A BLOCKADE set up by local environmentalists to prevent the logging of Gladstone State Forest has been dismantled.
A BLOCKADE set up by local environmentalists to prevent the logging of Gladstone State Forest has been dismantled. Contributed

A MONTH-LONG blockade at Gladstone State Forest near Bellingen has been dismantled after multiple police wagons arrived on the scene Tuesday morning.

The blockade, located at the Sunny Corner road access, had prevented large logging machinery gaining access to the forest for almost five weeks.

Forestry Corporation of NSW commenced a logging operation on the site on February 12.

NSW Greens MP Dawn Walker criticised Forestry Corporation of NSW's decision to bring in police in State Parliament yesterday.

"This was a peaceful community response to an outdated and destructive Government approach to managing our precious forests" said Dawn Walker MP.

"The fact that vital koala habitat can be lawfully logged in this day and age is as stupid as it is outrageous.

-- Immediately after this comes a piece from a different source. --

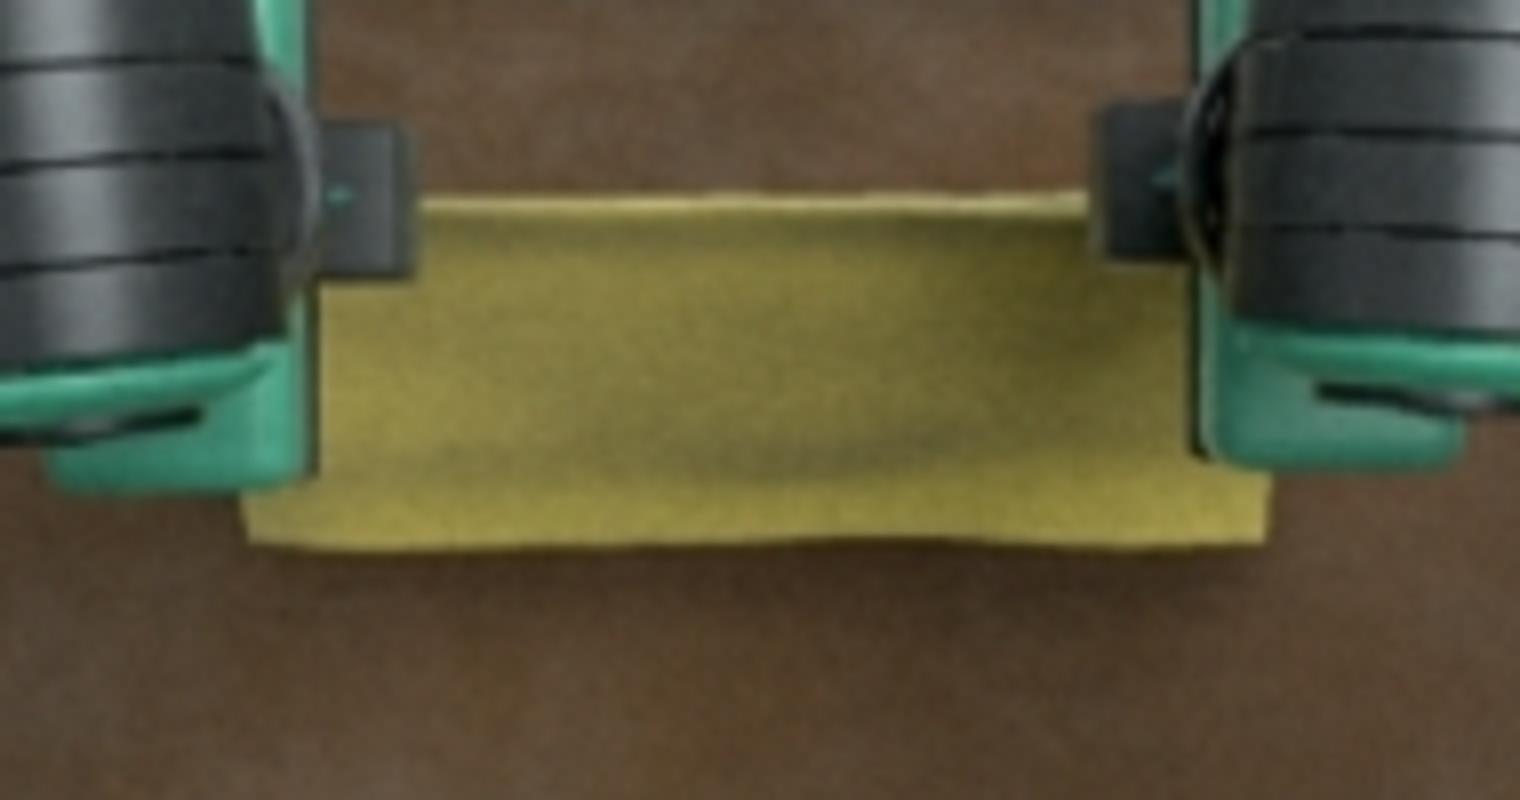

"I congratulate the community for taking a stand to try and stop logging operations as the Government is clearly beholden to big logging interests.

"The Greens will be doing everything we can to make the need for Great Koala National Park an issue in the upcoming state election to be held in March next year" said Dawn Walker MP.

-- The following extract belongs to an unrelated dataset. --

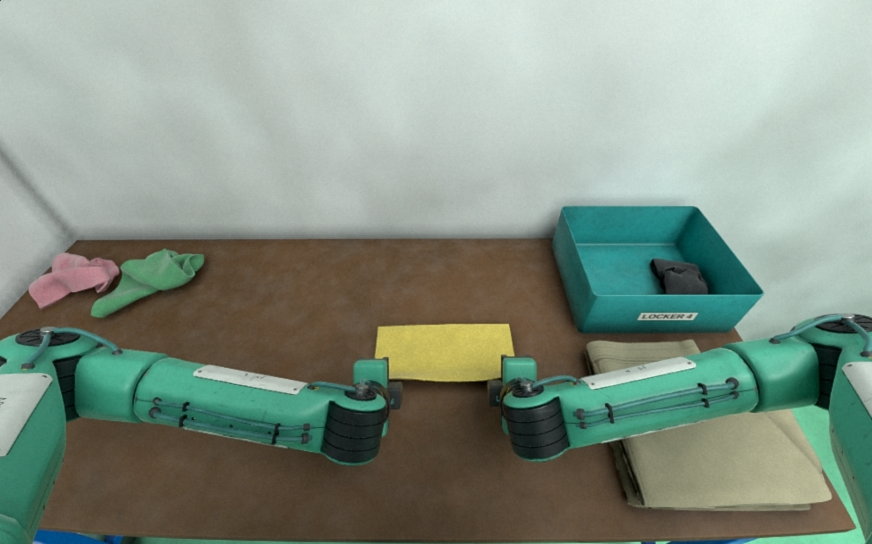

Forestry Corporation of NSW has defended the logging operation, saying 60% of the area has been set aside for conservation purposes.

"Police have attended a small protest set-up on a public road outside of Gladstone State Forest impeding trucks hauling timber from leaving the forest to deliver logs to local mills," the spokesperson said.

"The operation to selectively harvest trees has been thoroughly planned by experienced and qualified staff. As a result, 60 per cent of the area is set aside for conservation purposes, such as wildlife corridors, rainforest protections and to protect soil and water values. We have also identified an area to be set aside as a koala high use area based on historic and recent records.

"After timber harvesting, the forest will be regenerated to provide a renewable timber resource for future generations as well as ongoing habitat for koalas, which thrive in forests with young healthy regrowth trees. The fact that our production forests continue to support robust koala populations demonstrates the measures we have in place are providing protection for this important native species."

Local environmentalists have announced they will now move onto the next stage of their campaign to end logging of the forests surrounding the headwaters of the Kalang River, and to establish the Great Koala National Park.

"We have an ongoing range of actions planned starting with a protest next Wednesday on International day of Forests and a film premiere at Kalang on the following Saturday evening. More direct actions are also planned," Bellingen Environment Centre's Ashley Love said.